O meu marido foi chamado à IVI para fazer a recolha de esperma e nesse dia soubemos que tinham sido recolhidos à volta de dez óvulos (não me lembro do número certo). Confesso que fiquei um pouco desapontada, porque quando se parte para a ovodoação é para irmos buscar a qualidade que nós já não temos, e esperava mais… Desses óvulos fecundaram 4. Um pouco de decepção, pelo mesmo motivo. E dessas 4 fecundações resultaram 3 blástocitos em D5 que foram congelados.

Gostava de ter tido mais?

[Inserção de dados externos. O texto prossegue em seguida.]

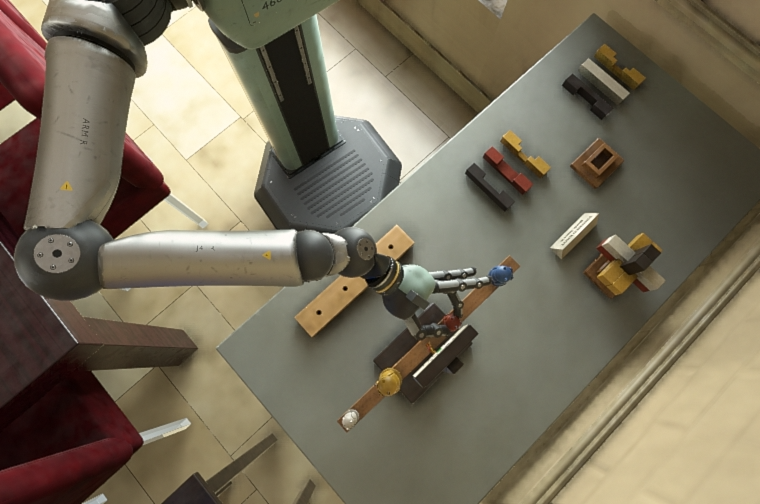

Claramente! 4 ou 5 blastócistos dariam-me mais conforto por saber que teria mais tentativas, mas pelo menos são de melhor qualidade, aumentando as probabilidades de sucesso.

Ainda se equacionou fazermos a transferência nesse mês, mas depois de ir à clínica viu-se que o meu endométrio já não estava no momento certo e além disso, novo capítulo desta novela mexicana… aparentemente tenho um novo pólipo no útero!

Por isso o plano é no meu próximo ciclo (em agosto) avaliar se realmente se trata de um pólipo. A confirmar-se, primeiro terei de tira-lo e só depois fazer a transferência.

Basicamente queremos um “forno” nas melhores condições possíveis para receber o embrião.

A transferência

Um ciclo em que há apenas uma transferência em embrião é uma coisa bem mais leve do ponto de vista físico.

A partir do primeiro dia do ciclo vai-se articulando com a clínica a realização de ecografias para se apurar o dia ideial da transferência.

Após a transferência foi começar o tempo de espera pelo teste e… voilá… chegámos ao primeiro positivo!